Commander Railsback falls for the lady instantly, and who can blame him; but on the way back to Earth, everybody else on the ship dies of energy depletion! Earth people find the derelict floating in orbit, and the space people, and then, back at Space Headquarters in London, there are incidents involving naked ladies rising, blue swirling lights, an extreme case of wrinkleface, and running through doors, oh so many, many doors! Ha ha!
The escape pod lands and Commander Railsback joins the brain trust: A thanatologist played by Frank Finlay; SAS man Peter “The Hunt For Red October” Firth; and ever-sleepy Michael “For Your Eyes Only” Gothard in the role of some kind of doctor who catches a half-suck from the space lady! And the chase is on before the space vampire plague destroys the city and the very planet itself!
Ha ha, this is one nutty movie! It all seems to stem from one decision: casting buggy Steve Railsback in the lead! That’s a very strange decision, and seems to me it could have easily gone another way, if, for example, Golan and Globus had decided “Ha ha, we’re spending so much on this picture, let’s get a star! Let’s get Steve Guttenberg!” I see you shiver, but it could have happened! Anyway, I think Railsback gets it completely right! He’s totally bonkers, but when you discover what his character’s been going through for almost the whole film, you realize there was no other way he could have played it!
The other actors all do their own thing, which normally might be considered a criticism, but here somehow works just fine, like a crazy orchestra that plays random notes off tempo and out of tune but comes up with a mad, atonal masterpiece!
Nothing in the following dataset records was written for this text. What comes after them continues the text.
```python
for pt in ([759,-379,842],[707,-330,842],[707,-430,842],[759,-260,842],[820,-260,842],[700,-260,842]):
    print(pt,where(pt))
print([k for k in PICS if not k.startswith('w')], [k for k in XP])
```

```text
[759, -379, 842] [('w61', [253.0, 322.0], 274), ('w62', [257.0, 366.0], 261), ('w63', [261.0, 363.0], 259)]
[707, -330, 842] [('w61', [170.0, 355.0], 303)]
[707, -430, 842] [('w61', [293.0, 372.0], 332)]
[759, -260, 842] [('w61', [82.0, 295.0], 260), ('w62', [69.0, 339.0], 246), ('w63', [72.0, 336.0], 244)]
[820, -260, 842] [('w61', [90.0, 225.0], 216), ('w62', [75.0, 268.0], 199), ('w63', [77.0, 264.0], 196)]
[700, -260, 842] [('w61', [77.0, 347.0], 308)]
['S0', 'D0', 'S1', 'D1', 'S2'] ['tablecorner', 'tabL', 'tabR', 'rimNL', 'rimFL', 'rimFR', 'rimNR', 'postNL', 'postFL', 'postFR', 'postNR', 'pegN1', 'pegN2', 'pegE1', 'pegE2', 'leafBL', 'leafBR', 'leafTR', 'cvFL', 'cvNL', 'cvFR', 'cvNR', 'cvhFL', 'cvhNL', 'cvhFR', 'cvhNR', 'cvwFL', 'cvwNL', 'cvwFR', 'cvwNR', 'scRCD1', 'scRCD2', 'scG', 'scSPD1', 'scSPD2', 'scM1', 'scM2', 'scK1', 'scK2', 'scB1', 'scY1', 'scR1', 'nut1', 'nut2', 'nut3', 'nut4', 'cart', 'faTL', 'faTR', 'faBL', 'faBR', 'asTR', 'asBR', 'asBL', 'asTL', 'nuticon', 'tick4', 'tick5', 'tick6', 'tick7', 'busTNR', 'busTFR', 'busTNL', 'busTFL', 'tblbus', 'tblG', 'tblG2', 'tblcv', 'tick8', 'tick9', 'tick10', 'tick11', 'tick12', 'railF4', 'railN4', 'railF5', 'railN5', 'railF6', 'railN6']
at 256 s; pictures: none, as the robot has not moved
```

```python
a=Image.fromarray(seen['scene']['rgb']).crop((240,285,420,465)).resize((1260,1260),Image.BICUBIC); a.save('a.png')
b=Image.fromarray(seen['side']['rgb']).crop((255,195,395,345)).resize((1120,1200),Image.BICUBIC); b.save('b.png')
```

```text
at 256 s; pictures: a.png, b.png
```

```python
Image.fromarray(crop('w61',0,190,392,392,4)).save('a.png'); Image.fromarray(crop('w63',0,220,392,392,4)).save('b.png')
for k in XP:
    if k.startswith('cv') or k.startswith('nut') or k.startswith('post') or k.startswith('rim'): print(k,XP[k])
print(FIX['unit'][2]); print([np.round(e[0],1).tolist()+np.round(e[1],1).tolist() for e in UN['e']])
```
I particularly like Frank Finlay’s performance, the pleasures of which for me are best exemplified in the moment he says “I seem to… sense it!” If you notice that moment, you’ll know what I’m talking about! Firth, with his authority and clipped delivery, makes a terrific policeman, and Gothard, who was always effective and is again here, really sells the idea that he’s ready to barf and fall fast asleep, in that order!
There are yet more fine actors to enjoy! Patrick Stewart from Dune shows up as a possessed asylum keeper who gets first sat on and then kissed by Railsback; and the creepy headmaster from A Clockwork Orange plays Britain’s foreign minister! (It seems like a questionable bit of casting until you recall the sordid tales from the ‘70s that are now coming up in UK media!) And behind the scenes we have such heavyweights as Alan Hume, the cinematographer who was shooting the Bond pictures and Return of the Jedi around this time; and Henry Mancini, who provides a score of ludicrous but I think admirable bombast!
Then there are the trick effects, which are splendid! There are lovely green spacescapes, bubbly ship interiors, and I’ve always liked the twinkly blue slit-scan light effect that is so frequently used in the picture, though I associate it more with Douglas Trumbull than John Dykstra! Plenty of Special Makeup Effects too, which for me were again mainlined through Fangoria, creating an instant vampire-like hunger to see the film! Ha ha!
It’s a demented and stupid movie in so many ways, but the simple unlikelihood of such a thing ever being made draws me to it! I surely do recognize its weaknesses, but uniqueness is a quality to be valued and I know of no other movie quite like Lifeforce! It’s at once a sci-fi adventure, a psycho-sex thriller, a zombie apocalypse and a totally crazy goofshow, and I’m going to give it three handy-dandy leaded-iron swords!

3 comments:

  1. Great review! You've really summed up what makes LifeForce so compulsive to watch, they threw everything but the kitchen sink at it and came up with a complete mess of movie madness.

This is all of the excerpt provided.